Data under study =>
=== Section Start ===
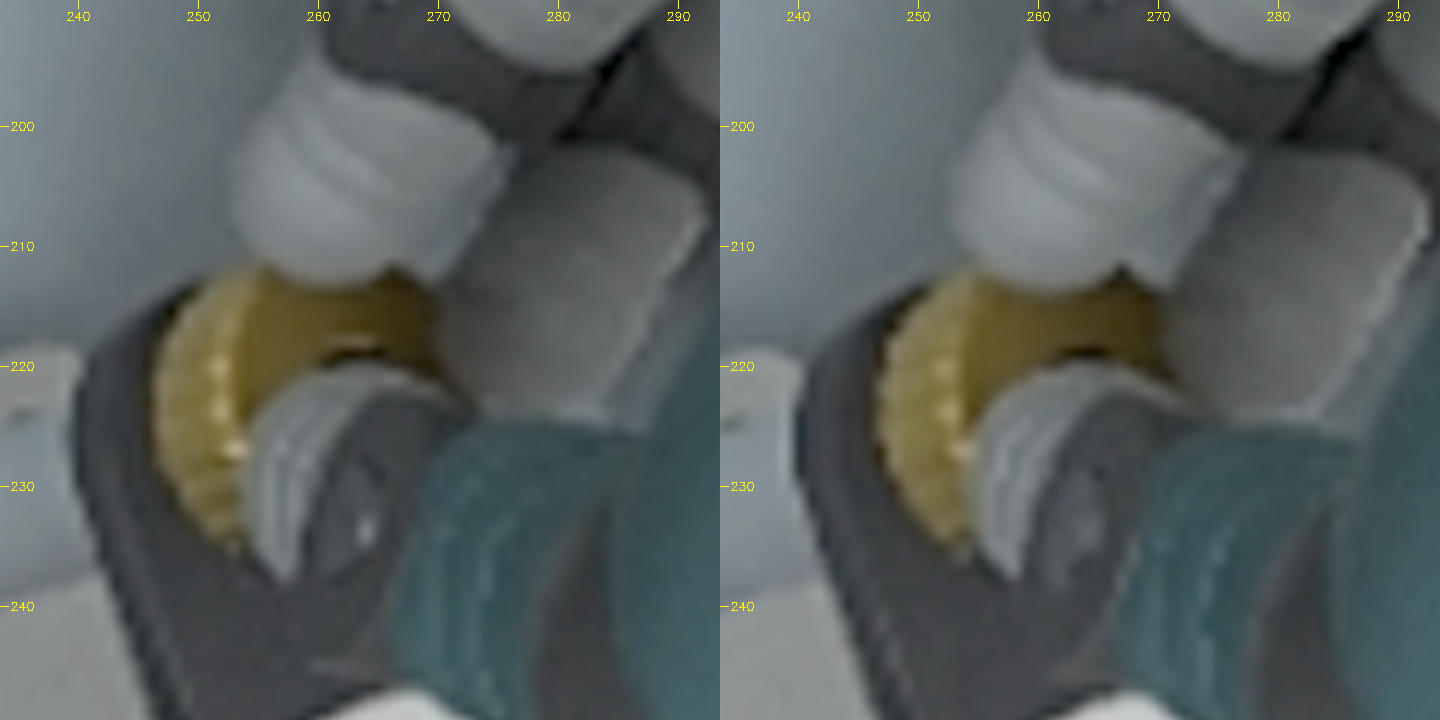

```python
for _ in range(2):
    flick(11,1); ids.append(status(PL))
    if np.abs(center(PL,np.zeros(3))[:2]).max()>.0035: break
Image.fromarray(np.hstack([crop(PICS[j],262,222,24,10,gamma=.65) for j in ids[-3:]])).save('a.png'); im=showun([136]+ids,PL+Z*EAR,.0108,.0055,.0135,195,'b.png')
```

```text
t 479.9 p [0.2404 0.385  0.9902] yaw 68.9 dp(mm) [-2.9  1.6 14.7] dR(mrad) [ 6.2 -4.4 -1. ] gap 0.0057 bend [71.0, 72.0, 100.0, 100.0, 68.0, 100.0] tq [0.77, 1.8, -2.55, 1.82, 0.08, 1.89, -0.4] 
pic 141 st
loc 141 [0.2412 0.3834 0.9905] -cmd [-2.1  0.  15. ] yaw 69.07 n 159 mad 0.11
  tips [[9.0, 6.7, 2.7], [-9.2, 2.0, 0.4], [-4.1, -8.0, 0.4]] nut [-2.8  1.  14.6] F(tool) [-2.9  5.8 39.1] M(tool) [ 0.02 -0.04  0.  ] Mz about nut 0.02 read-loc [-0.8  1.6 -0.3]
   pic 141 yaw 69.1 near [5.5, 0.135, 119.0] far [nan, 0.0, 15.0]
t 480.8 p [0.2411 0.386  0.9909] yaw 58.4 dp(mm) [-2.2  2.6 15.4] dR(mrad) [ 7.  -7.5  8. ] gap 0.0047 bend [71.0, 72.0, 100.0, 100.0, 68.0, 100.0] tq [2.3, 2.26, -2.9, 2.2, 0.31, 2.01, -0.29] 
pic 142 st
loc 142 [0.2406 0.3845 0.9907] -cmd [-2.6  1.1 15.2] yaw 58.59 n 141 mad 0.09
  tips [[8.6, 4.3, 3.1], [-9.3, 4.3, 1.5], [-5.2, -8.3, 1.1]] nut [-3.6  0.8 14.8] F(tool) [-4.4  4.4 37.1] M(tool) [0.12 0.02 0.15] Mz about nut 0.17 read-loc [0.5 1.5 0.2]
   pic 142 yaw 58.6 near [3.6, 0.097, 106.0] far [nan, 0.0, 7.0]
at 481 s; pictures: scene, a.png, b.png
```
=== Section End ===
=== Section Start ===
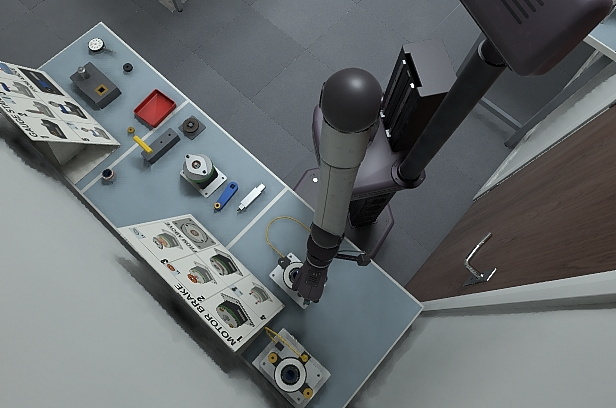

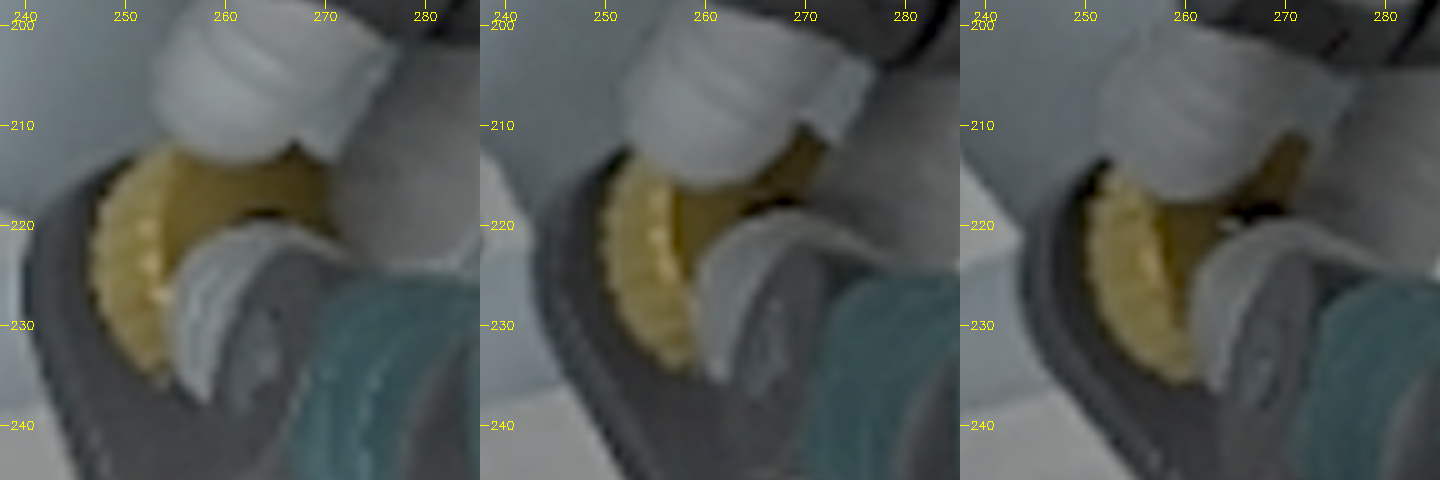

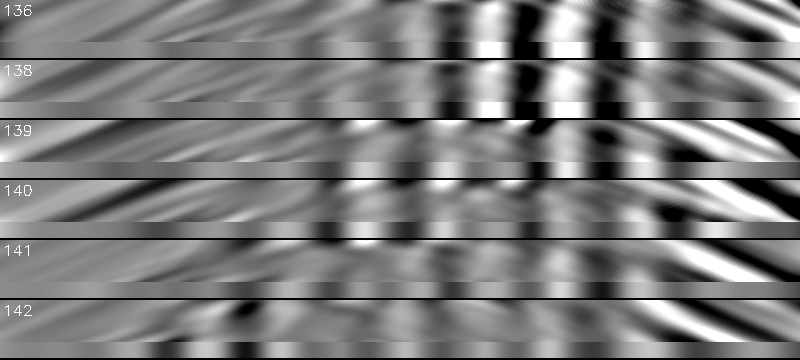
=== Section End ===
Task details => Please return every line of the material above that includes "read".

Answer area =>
  tips [[9.0, 6.7, 2.7], [-9.2, 2.0, 0.4], [-4.1, -8.0, 0.4]] nut [-2.8  1.  14.6] F(tool) [-2.9  5.8 39.1] M(tool) [ 0.02 -0.04  0.  ] Mz about nut 0.02 read-loc [-0.8  1.6 -0.3]
  tips [[8.6, 4.3, 3.1], [-9.3, 4.3, 1.5], [-5.2, -8.3, 1.1]] nut [-3.6  0.8 14.8] F(tool) [-4.4  4.4 37.1] M(tool) [0.12 0.02 0.15] Mz about nut 0.17 read-loc [0.5 1.5 0.2]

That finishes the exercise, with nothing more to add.